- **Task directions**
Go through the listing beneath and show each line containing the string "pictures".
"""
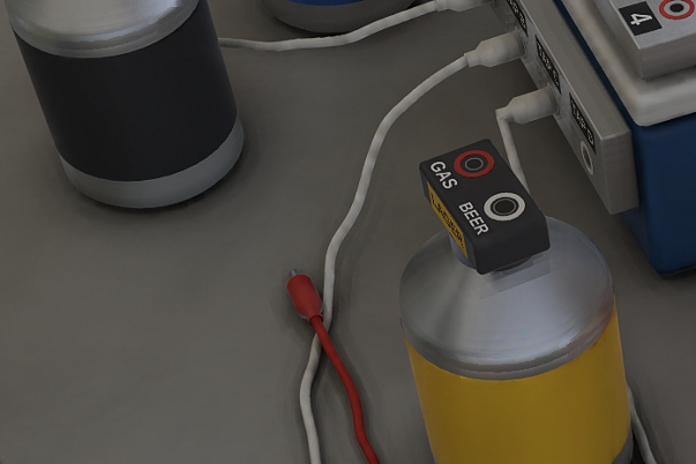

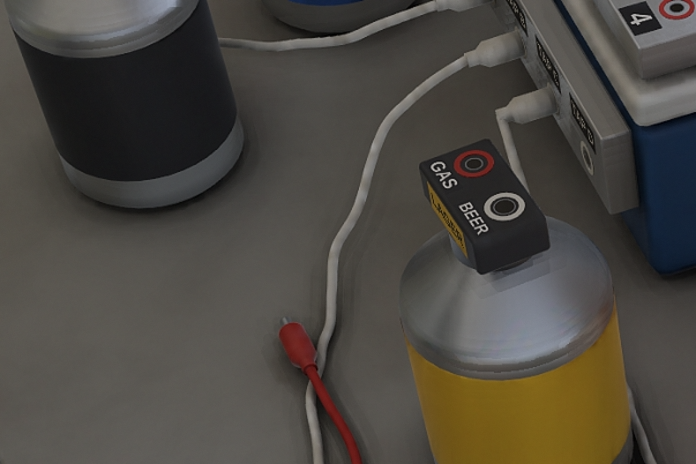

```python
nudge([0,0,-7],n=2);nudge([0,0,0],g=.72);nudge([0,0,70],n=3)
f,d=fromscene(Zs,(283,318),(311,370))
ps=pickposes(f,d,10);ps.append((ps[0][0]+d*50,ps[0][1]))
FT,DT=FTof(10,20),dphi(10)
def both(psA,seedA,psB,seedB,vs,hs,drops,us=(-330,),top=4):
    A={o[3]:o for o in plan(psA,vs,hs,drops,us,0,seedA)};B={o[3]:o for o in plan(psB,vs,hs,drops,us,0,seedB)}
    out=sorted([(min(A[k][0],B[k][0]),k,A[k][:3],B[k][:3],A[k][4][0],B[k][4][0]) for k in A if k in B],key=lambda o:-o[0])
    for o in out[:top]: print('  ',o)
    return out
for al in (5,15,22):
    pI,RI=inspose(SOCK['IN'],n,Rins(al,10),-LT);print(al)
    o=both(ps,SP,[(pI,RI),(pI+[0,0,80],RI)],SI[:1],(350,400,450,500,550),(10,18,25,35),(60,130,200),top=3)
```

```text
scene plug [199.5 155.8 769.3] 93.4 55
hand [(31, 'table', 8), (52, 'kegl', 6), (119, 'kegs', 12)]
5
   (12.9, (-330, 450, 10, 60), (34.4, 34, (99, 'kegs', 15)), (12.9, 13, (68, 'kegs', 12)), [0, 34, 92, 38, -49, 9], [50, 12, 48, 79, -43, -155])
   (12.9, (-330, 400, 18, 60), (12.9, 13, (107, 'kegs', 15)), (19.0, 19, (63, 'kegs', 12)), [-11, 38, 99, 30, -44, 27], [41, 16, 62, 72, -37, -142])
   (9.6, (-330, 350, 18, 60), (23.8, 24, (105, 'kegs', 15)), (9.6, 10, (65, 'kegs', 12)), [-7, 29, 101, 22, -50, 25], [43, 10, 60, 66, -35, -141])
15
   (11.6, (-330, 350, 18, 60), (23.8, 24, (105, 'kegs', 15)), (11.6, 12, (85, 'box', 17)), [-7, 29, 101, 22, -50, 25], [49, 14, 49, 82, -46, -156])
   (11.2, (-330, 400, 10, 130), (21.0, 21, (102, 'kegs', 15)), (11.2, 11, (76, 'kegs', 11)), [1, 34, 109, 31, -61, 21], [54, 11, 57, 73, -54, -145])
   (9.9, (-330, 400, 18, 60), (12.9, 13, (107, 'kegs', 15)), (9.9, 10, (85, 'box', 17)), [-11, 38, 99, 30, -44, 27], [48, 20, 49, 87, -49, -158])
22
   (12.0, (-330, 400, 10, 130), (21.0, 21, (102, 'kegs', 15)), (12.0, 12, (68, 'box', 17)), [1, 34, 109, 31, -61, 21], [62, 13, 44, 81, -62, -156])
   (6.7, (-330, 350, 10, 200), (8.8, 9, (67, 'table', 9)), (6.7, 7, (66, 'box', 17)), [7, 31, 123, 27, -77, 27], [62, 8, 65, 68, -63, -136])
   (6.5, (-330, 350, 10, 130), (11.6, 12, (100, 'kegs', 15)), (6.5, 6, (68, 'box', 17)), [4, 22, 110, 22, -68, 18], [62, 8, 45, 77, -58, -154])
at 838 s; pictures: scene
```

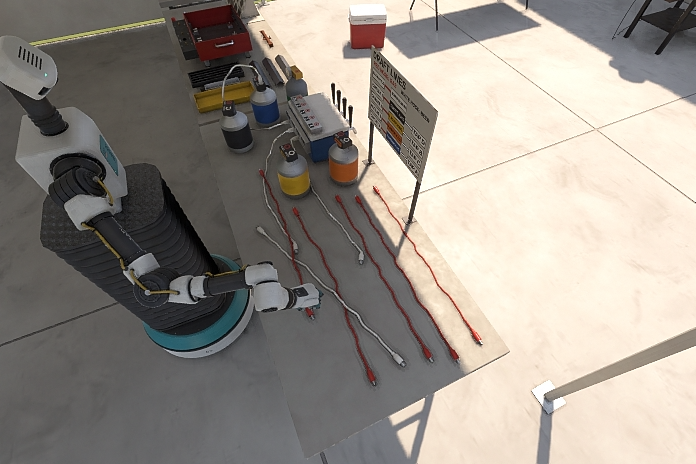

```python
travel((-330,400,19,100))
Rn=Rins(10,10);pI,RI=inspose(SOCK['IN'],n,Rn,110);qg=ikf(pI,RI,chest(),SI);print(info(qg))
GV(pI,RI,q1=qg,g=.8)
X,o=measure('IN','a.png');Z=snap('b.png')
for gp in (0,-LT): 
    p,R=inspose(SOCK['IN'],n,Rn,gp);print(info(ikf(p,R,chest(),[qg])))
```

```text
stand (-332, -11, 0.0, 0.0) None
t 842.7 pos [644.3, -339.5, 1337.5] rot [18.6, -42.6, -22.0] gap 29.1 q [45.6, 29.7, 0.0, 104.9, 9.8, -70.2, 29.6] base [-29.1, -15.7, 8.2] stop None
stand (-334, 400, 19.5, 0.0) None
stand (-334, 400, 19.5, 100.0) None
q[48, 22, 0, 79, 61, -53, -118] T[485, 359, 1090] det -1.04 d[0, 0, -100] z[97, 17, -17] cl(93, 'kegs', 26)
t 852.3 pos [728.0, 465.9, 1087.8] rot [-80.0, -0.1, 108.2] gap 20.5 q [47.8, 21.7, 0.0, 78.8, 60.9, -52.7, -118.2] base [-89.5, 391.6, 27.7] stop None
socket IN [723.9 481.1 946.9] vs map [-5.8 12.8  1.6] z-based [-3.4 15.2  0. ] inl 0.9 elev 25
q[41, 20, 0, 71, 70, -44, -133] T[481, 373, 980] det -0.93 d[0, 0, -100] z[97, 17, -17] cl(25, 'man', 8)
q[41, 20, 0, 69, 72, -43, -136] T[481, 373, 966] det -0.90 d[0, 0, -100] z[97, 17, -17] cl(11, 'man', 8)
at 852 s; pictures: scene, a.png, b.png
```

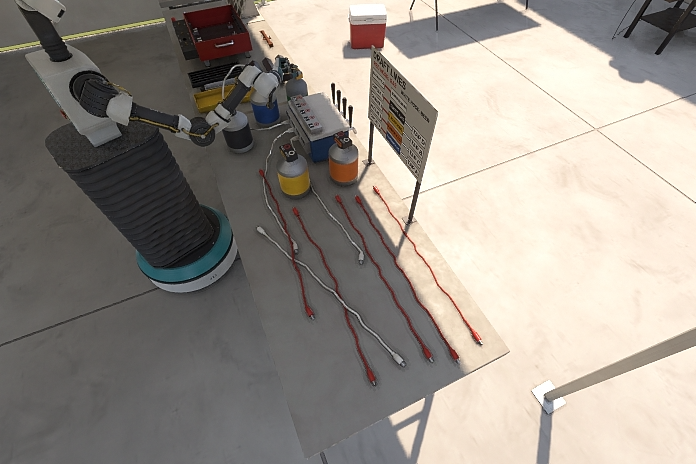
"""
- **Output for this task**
at 838 s; pictures: scene
at 852 s; pictures: scene, a.png, b.png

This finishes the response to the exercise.